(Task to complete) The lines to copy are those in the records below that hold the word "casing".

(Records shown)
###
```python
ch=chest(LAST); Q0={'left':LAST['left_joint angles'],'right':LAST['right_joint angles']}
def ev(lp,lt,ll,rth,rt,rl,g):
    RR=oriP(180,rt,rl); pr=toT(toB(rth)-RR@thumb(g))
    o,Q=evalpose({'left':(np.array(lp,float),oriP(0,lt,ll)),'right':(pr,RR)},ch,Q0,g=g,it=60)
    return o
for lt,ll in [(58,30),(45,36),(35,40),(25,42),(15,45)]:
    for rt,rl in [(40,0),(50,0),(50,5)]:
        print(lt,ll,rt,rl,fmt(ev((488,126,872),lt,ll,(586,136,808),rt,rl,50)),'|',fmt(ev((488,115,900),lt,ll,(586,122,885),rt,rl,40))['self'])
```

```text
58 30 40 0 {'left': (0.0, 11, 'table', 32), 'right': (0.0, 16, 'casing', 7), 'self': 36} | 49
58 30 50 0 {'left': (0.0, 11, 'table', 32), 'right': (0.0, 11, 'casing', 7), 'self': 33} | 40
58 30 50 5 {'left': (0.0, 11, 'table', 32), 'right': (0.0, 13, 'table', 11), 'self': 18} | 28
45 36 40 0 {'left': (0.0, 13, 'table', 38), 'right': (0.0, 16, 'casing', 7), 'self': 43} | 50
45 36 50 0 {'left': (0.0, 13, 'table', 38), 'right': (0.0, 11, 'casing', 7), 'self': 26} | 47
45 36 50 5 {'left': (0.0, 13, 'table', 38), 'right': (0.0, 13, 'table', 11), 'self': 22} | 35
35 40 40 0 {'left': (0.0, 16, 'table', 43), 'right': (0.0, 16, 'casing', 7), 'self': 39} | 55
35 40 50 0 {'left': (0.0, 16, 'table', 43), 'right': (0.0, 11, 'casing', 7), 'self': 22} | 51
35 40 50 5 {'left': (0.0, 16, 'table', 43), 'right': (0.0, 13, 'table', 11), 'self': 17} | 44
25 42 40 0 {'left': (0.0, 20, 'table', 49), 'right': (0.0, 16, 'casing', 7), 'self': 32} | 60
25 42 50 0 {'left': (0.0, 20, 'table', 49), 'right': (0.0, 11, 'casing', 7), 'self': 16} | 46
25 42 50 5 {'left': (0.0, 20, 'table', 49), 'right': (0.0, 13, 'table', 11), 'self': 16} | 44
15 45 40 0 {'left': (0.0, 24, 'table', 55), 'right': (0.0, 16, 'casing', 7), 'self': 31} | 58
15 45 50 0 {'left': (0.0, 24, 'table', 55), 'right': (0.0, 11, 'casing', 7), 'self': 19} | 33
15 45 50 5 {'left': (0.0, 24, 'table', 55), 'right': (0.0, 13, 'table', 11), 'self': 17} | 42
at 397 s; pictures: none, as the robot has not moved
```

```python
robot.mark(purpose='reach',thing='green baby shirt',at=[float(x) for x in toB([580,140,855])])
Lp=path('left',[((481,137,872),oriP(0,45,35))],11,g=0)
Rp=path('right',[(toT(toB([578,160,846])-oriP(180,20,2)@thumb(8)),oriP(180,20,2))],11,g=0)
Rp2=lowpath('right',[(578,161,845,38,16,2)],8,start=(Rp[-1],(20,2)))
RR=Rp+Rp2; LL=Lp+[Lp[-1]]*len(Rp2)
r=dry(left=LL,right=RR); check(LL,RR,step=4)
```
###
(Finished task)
58 30 40 0 {'left': (0.0, 11, 'table', 32), 'right': (0.0, 16, 'casing', 7), 'self': 36} | 49
58 30 50 0 {'left': (0.0, 11, 'table', 32), 'right': (0.0, 11, 'casing', 7), 'self': 33} | 40
45 36 40 0 {'left': (0.0, 13, 'table', 38), 'right': (0.0, 16, 'casing', 7), 'self': 43} | 50
45 36 50 0 {'left': (0.0, 13, 'table', 38), 'right': (0.0, 11, 'casing', 7), 'self': 26} | 47
35 40 40 0 {'left': (0.0, 16, 'table', 43), 'right': (0.0, 16, 'casing', 7), 'self': 39} | 55
35 40 50 0 {'left': (0.0, 16, 'table', 43), 'right': (0.0, 11, 'casing', 7), 'self': 22} | 51
25 42 40 0 {'left': (0.0, 20, 'table', 49), 'right': (0.0, 16, 'casing', 7), 'self': 32} | 60
25 42 50 0 {'left': (0.0, 20, 'table', 49), 'right': (0.0, 11, 'casing', 7), 'self': 16} | 46
15 45 40 0 {'left': (0.0, 24, 'table', 55), 'right': (0.0, 16, 'casing', 7), 'self': 31} | 58
15 45 50 0 {'left': (0.0, 24, 'table', 55), 'right': (0.0, 11, 'casing', 7), 'self': 19} | 33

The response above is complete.